Ele estende a mão e eu a aperto, em sinal de acordo.
— Então, está marcado! — Exclamo.
Sorrimos um para o outro. Isso me deixa sem graça. Eu sinto as maçãs do rosto vermelhas. Eu sinto.
Estendo minha mão para ele, na esperança de que ele não me deixe no vácuo e cumprimente-me de volta.
— Quer uma carona? -— Digo ainda com nossas mãos unidas.
— Seria uma gentileza de sua parte, Senhorita Haylley! — Disse ele, com tom de cavalheirismo.
— Ah, pára! — Digo, rindo.
É divertido andar de bicicleta com Ethan.
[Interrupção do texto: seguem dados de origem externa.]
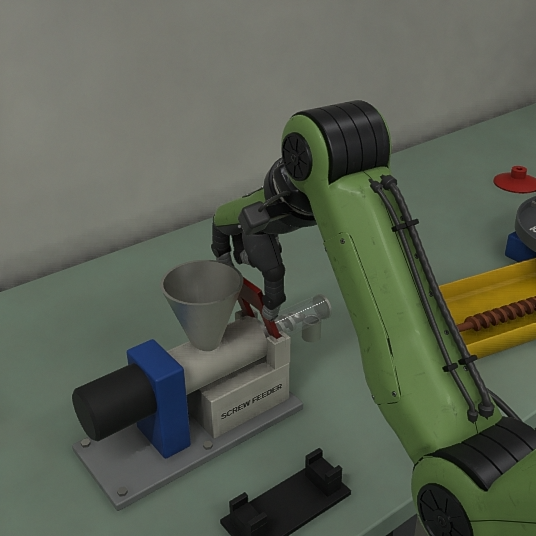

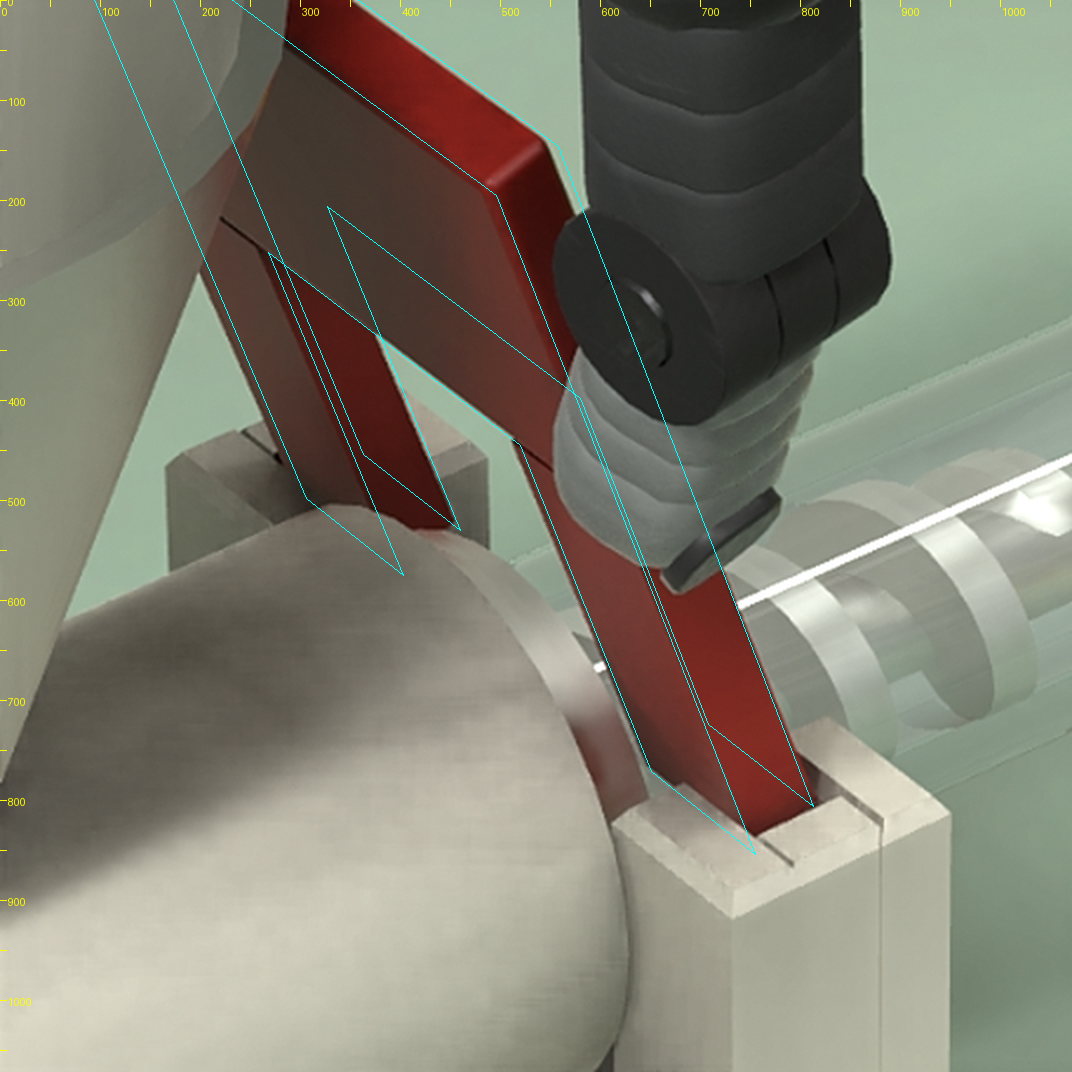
De novo, ele abre os braços e sente o vento tocando em seus rosto. Vejo que ele olha para cima, em direção as sequoias. As folhas tão viçosas pareciam dançar ao vento. Muitas delas, caíam sobre nós como confete. É algo divertido. A velocidade que percorríamos fazia Ethan se encher de emoções. Coisas que são comuns para nós, nem sempre são comum para os outros. Basta ver sua interação com tudo isso. Ele não tinha ninguém que pudesse mostrar o mundo a ele. E ninguém com quem compartilhar o seu mundo.
Observamos o céu azul e as nuvens brancas que nos acompanhavam junto com o sol que insistia em queimar minha pele. Sim, eu ainda estou incomodada com isso. Mas, eu não ligo. Ethan veio ao mundo para me ensinar mais sobre as diferenças. Mas, ao mesmo tempo, sobre igualdade.
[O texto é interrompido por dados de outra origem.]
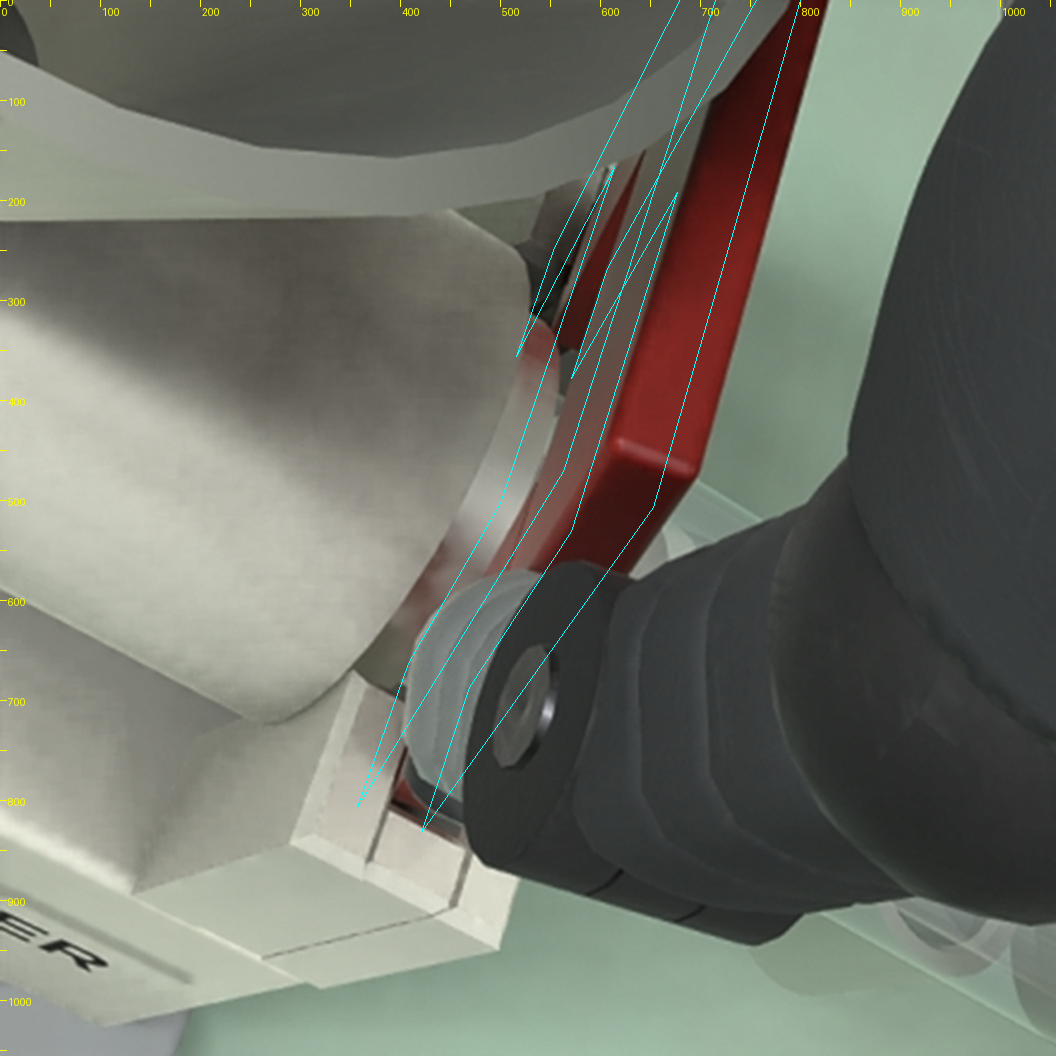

Todos somos diferentes. Se fossemos iguais, o mundo se tornaria chato. Tudo tão comum. A moda seria tão sem graça e nada faria sentido. Não há evolução sem mudança. Assim, como não há mudança sem evolução. E estou aprendendo muito com tudo isso.
Entreguei Ethan em sua casa.
A mãe dele, Elena, por sua vez, tratou de repreendê-lo.
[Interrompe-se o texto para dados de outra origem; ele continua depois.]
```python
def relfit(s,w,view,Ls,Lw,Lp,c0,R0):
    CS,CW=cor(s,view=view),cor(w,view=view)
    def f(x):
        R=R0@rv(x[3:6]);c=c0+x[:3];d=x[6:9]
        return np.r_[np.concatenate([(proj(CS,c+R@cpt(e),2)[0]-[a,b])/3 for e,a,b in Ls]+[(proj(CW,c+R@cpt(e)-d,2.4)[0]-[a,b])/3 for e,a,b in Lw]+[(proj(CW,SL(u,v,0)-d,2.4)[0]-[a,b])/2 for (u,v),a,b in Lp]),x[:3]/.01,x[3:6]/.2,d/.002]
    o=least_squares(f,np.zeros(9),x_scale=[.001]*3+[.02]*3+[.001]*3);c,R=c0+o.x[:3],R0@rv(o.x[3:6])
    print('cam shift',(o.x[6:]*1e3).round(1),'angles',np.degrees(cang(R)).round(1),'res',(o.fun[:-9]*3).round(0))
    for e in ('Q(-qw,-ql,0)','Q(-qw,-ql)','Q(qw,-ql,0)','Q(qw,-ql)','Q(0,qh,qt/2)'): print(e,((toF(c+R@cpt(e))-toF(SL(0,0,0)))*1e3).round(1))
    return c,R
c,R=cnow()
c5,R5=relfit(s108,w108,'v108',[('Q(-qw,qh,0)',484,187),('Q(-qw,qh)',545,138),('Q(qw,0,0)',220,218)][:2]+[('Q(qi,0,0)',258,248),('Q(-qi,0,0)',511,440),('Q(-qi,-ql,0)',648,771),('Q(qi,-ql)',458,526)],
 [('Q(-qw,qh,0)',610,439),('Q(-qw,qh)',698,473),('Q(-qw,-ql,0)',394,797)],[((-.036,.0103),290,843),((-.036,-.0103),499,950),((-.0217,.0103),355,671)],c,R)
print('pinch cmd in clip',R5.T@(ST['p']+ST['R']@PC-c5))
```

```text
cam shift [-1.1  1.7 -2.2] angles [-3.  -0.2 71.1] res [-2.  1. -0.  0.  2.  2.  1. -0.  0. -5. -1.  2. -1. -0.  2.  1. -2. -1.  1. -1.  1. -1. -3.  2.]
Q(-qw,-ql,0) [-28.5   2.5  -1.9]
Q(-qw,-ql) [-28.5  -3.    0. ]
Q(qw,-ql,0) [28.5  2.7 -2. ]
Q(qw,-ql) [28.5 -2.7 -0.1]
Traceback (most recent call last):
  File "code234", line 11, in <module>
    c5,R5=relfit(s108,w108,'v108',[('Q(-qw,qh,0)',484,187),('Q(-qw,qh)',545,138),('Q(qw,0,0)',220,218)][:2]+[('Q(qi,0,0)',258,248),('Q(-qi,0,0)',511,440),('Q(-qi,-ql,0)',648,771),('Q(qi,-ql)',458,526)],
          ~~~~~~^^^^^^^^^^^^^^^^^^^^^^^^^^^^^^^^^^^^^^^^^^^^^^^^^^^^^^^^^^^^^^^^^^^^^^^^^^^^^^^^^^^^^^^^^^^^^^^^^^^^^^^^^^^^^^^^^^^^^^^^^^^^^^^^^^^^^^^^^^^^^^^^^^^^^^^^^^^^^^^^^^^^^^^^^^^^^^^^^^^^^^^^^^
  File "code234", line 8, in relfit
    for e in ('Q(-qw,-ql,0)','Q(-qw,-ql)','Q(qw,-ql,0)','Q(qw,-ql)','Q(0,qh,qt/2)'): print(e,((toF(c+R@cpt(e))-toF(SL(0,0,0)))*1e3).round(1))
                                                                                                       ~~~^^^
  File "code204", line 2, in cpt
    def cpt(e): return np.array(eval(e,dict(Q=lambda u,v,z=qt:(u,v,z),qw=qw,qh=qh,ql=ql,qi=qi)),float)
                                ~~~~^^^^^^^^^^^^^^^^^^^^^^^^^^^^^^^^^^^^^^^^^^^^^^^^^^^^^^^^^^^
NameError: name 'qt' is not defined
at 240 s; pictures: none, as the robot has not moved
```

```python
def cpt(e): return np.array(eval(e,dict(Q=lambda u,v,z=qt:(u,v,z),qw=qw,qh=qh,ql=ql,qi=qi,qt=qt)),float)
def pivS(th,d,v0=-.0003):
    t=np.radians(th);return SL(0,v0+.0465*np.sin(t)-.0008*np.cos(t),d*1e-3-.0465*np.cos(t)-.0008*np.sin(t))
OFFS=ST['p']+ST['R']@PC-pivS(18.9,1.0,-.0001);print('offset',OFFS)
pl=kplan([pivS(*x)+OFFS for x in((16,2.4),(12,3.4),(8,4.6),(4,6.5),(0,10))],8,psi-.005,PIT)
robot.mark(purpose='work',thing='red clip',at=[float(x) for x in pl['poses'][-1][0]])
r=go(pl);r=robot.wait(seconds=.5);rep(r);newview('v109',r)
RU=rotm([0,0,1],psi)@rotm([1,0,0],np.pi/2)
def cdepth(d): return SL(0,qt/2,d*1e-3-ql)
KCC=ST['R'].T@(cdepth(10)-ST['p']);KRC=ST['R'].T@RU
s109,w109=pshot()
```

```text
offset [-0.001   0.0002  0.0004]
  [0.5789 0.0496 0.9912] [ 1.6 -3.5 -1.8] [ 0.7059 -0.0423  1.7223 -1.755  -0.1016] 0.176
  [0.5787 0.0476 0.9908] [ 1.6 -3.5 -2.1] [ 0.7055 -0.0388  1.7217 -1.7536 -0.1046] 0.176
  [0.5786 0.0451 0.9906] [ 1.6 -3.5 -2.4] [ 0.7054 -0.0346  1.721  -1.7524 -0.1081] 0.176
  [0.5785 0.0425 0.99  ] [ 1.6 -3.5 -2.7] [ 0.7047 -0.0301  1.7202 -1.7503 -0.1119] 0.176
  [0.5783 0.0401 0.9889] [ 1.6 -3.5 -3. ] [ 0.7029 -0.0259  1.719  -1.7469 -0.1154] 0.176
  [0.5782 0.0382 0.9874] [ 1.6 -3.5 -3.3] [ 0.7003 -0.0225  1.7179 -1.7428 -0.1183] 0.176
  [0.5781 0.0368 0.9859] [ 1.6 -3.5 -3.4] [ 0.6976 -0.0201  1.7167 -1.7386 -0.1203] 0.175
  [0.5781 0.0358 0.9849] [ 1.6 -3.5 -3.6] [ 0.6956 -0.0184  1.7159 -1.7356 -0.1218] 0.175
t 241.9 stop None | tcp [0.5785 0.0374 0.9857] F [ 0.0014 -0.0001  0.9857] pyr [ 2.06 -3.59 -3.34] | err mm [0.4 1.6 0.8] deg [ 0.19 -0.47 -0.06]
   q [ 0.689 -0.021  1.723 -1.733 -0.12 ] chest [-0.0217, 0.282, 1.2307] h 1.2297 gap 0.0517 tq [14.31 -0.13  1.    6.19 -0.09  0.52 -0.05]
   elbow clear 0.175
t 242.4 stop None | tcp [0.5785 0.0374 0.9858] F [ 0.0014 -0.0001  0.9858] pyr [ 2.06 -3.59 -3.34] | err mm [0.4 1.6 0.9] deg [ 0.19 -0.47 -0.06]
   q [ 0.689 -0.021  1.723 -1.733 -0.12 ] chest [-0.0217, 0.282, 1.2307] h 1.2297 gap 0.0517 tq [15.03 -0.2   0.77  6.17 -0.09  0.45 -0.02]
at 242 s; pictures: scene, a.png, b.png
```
— Eu disse que o queria às 11:00 horas aqui! Não às 11:40. Você é um garoto extremamente desobediente! Por isso que não tem amigos.
Vejo ela dizer isso e algo dentro de mim sai como uma bola de fogo.
— Está enganada, Senhora! Ele tem, sim, amigos. Eu sou uma deles. E aprenda a tratá-lo melhor! Não sabe o filho incrível que tem! — Dou de ombros e sigo pedalando na bicicleta. Deixando Elena com raiva e Ethan rindo.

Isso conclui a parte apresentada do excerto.